Buzzfeed Wants to Use Facebook for Political Polling: What Could Go Wrong?
In which I attempt to poll my Facebook friends with sentiment analysis software.
Image: Robert Scoble/Flickr
Back in November, Buzzfeed editor-in-chief Ben Smith announced that the listicle-turned-news site was partnering with ABC News and Facebook to start applying sentiment analysis to Facebook posts, which "may be the most important new source of political data in the 2016 elections."
Sentiment analysis is a type of text mining focused on extracting opinions. The field is in its infancy, and even Smith allows that it is "as famous for its pitfalls as for any successes." but he states that he's confident if anyone can pull it off, "it will be Facebook."

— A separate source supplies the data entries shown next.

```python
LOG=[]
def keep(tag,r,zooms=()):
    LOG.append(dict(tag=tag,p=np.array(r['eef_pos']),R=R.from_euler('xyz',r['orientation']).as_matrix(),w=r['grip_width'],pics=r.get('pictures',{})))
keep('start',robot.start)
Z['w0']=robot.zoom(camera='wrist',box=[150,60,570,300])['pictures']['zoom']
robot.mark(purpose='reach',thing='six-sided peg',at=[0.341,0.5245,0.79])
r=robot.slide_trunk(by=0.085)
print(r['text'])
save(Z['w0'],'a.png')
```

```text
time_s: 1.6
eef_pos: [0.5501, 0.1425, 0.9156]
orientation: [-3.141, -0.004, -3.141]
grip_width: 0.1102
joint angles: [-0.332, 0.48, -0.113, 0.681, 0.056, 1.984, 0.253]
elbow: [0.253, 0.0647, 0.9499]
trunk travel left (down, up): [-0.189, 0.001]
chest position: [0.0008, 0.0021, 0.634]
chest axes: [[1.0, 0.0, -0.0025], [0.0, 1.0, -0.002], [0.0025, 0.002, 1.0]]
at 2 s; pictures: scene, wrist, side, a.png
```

I decided to try using sentiment analysis on my own Facebook feed, using a Python NLTK Text Classification demo made at Cornell's natural language processing lab. Trained on tweets and movie reviews, I had high hopes.
My attempt at sentiment analysis didn't go well, however.
A post from one Jewish friend about Heidegger's anti-semitism came out as positive, as did a sarcastic post about buying Simply Orange juice right before the juice was recalled for making people sick.
I doubt this is the most sophisticated tool on the internet, and there's Facebook will surely be using something more advanced (the company did not respond to request for an interview).
These posts would've been tough for any sentiment analysis software, however. The Heidegger post was less positive or negative, and more of a reflection on thinking and morality. The Simply Orange thing was straight sarcasm.
Smith admitted that sentiment analysis has had trouble with sarcasm, but judging from my own wall, there are layers upon layers of irony going on, to the point where even I only understand it from a long-term relationship with these people.
Granted, my feed is full of irony-drenched, sardonic Millennials, but why are you looking at Facebook data unless it's to take the temperature of that very demographic?
I emailed Annie Swafford, an assistant professor of Interdisciplinary and Digital Teaching at SUNY-New Paltz. Swafford wrote a series of blog posts critiquing the use of sentiment analysis to chart the plot of novels, saying "all approaches—from the lexicon-based approaches to the more advanced Stanford parser—have difficulty with anything that doesn't sound like a tweet or product review."
While Buzzfeed is collecting something close to the latter, she still thought that the news site was going to have some trouble.
"Are political posts more sarcastic than other types of Facebook posts?" was the first thing she asked. "If so (and it definitely seems possible), that would make it harder for the sentiment analysis algorithm to reliably detect the sentiment of the post (unless the user selected 'sarcastic' from the possible list of moods Facebook provides)."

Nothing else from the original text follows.